Sumaiya Al-Kindi, Raeid M. M. Abed

Abstract

Waste materials have a strong potential in the bioremediation of oil-contaminated sites, because of their richness in nutrients and their economical feasibility. We used sewage sludge, soybean meal, and wheat straw to biostimulate oil degradation in a heavily contaminated desert soil. While oil degradation was assessed by following the produced CO2 and by using gas chromatography-mass spectrometry (GC-MS), shifts in bacterial community composition were monitored using illumina MiSeq. The addition of sewage sludge and wheat straw to the desert soil stimulated the respiration activities to reach 3.2-3.4 times higher than in the untreated soil, whereas the addition of soybean meal resulted in an insignificant change in the produced CO2, given the high respiration activities of the soybean meal alone.

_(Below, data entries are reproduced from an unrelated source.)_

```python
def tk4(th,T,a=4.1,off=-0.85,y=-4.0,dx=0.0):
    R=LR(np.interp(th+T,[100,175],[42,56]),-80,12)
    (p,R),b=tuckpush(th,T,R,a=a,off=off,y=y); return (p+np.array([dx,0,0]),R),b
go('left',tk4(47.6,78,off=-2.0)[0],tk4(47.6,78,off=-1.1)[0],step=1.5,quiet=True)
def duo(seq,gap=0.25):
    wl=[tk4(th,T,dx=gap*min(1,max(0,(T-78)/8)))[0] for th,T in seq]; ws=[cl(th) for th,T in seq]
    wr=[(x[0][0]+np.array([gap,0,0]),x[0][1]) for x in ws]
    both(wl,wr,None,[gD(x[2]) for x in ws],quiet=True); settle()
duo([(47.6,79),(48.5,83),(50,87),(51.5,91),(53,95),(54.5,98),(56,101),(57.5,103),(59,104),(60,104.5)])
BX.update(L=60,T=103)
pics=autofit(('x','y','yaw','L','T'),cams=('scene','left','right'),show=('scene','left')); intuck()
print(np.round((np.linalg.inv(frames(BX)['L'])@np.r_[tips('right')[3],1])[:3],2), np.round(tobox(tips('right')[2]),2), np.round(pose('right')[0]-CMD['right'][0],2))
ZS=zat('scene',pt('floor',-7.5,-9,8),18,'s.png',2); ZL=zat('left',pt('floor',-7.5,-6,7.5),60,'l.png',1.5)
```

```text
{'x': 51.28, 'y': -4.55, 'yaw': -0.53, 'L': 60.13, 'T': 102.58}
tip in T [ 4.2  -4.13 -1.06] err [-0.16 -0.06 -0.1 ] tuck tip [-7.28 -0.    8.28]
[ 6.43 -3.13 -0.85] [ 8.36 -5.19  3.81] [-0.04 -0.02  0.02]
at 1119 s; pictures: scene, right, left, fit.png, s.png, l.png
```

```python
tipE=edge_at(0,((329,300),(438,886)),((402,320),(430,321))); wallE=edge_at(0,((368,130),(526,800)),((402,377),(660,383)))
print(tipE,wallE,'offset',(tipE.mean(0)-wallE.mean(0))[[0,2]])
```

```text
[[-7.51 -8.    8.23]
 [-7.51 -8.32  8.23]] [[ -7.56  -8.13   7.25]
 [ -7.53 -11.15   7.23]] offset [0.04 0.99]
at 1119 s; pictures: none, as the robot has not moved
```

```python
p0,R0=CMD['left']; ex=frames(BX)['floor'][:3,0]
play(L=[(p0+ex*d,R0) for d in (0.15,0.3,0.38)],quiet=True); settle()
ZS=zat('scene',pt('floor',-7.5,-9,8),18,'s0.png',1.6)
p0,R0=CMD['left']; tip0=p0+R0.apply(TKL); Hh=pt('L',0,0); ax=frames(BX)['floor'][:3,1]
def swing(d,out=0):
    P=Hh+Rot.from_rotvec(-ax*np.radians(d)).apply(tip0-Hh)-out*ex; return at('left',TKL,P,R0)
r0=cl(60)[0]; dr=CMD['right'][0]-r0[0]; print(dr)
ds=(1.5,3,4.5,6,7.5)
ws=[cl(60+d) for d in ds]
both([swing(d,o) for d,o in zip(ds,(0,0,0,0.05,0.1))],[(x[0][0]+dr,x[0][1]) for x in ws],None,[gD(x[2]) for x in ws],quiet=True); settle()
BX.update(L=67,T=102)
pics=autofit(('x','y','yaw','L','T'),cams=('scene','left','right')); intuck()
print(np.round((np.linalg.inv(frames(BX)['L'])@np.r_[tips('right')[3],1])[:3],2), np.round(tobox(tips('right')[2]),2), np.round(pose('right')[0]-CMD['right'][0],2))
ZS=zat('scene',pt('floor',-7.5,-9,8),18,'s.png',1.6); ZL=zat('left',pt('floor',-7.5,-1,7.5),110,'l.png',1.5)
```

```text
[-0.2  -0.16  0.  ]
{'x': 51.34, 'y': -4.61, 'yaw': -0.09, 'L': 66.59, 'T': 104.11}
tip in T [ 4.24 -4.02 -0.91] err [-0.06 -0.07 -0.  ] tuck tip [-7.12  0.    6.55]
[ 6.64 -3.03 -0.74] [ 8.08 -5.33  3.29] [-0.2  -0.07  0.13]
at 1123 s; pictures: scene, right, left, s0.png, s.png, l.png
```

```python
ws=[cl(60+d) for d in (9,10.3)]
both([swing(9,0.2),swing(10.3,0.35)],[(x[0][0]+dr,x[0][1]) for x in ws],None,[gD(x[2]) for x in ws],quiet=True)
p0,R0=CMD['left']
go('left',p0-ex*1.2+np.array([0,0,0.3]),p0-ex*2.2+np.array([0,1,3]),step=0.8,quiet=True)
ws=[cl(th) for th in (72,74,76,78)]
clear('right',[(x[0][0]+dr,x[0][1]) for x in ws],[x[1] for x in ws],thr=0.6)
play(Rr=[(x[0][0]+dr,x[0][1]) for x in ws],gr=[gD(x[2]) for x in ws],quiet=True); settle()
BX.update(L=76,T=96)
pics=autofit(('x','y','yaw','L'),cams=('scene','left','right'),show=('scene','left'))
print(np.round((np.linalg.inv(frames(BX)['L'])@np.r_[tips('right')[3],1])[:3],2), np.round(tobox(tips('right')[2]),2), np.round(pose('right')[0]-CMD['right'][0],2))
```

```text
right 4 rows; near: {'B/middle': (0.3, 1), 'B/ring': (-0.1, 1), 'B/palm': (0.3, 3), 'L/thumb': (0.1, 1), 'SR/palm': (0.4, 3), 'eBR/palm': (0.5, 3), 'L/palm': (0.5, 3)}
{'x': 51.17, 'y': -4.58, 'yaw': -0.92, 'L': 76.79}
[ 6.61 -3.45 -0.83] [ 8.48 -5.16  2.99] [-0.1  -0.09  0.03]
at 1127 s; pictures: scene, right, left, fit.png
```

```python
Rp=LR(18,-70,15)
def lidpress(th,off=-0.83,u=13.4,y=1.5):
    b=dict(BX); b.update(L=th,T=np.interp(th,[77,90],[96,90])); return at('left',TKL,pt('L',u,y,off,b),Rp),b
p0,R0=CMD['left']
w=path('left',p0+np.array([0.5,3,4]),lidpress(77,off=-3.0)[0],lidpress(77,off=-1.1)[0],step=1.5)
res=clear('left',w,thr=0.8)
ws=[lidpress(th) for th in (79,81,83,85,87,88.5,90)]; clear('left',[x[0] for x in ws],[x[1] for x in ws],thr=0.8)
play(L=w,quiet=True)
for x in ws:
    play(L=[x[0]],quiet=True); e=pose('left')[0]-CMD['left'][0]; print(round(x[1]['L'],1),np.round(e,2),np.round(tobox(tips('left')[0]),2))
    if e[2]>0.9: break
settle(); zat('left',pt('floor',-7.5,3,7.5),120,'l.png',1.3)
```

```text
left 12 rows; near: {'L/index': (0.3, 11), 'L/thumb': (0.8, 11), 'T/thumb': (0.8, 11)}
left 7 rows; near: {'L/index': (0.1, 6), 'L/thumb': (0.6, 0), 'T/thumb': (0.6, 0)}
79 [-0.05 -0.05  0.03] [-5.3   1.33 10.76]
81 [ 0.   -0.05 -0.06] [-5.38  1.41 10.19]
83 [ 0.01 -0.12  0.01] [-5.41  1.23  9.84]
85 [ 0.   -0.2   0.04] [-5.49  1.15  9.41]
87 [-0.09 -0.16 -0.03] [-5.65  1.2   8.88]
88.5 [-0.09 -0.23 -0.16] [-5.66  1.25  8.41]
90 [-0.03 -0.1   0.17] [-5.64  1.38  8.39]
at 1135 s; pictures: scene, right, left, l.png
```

GC-MS analysis revealed that the addition of sewage sludge and wheat straw resulted in 1.7-1.8 fold increase in the degraded C14 to C30 alkanes, compared to only 1.3 fold increase in the case of soybean meal addition. The degradation of ≥90% of the C14 to C30 alkanes was measured in the soils treated with sewage sludge and wheat straw. MiSeq sequencing revealed that the majority (76.5-86.4% of total sequences) of acquired sequences from the untreated soil belonged to Alphaproteobacteria, Gammaproteobacteria, and Firmicutes. Multivariate analysis of operational taxonomic units placed the bacterial communities of the soils after the treatments in separate clusters (ANOSIM R = 0.66, P = 0.0001). The most remarkable shift in bacterial communities was in the wheat straw treatment, where 95-98% of the total sequences were affiliated to Bacilli. We conclude that sewage sludge and wheat straw are useful biostimulating agents for the cleanup of oil-contaminated desert soils.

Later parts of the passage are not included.